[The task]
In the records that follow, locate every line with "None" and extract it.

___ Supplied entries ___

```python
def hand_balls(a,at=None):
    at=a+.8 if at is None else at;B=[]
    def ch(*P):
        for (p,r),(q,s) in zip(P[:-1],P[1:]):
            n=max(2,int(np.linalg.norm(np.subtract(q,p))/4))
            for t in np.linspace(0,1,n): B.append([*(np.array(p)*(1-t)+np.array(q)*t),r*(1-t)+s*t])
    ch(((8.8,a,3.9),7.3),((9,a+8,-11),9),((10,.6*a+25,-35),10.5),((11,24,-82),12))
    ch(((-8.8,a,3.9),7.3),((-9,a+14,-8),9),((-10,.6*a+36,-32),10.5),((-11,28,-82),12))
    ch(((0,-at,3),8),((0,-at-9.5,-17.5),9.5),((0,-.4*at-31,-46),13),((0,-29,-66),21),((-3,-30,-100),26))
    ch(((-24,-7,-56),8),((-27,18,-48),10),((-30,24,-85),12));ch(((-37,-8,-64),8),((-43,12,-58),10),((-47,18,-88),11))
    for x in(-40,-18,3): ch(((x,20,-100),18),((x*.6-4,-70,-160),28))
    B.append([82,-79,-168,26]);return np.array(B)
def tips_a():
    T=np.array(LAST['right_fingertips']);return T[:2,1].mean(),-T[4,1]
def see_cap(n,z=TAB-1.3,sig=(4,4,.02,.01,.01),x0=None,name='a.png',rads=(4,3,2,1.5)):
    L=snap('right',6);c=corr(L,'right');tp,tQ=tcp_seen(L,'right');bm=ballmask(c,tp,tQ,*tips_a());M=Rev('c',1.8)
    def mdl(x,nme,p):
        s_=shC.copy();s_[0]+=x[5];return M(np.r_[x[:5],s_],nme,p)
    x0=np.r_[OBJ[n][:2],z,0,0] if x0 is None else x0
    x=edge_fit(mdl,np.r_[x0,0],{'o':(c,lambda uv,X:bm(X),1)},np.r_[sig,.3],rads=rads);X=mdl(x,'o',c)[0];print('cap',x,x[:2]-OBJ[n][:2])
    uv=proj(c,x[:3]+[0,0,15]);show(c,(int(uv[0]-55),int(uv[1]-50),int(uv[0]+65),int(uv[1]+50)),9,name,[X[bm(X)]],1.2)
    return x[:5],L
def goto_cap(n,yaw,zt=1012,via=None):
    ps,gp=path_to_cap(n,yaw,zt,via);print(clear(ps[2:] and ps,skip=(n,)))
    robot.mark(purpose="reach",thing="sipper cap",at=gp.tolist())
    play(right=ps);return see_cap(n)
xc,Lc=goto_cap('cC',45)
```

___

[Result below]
def hand_balls(a,at=None):
    at=a+.8 if at is None else at;B=[]
def see_cap(n,z=TAB-1.3,sig=(4,4,.02,.01,.01),x0=None,name='a.png',rads=(4,3,2,1.5)):
    x0=np.r_[OBJ[n][:2],z,0,0] if x0 is None else x0
def goto_cap(n,yaw,zt=1012,via=None):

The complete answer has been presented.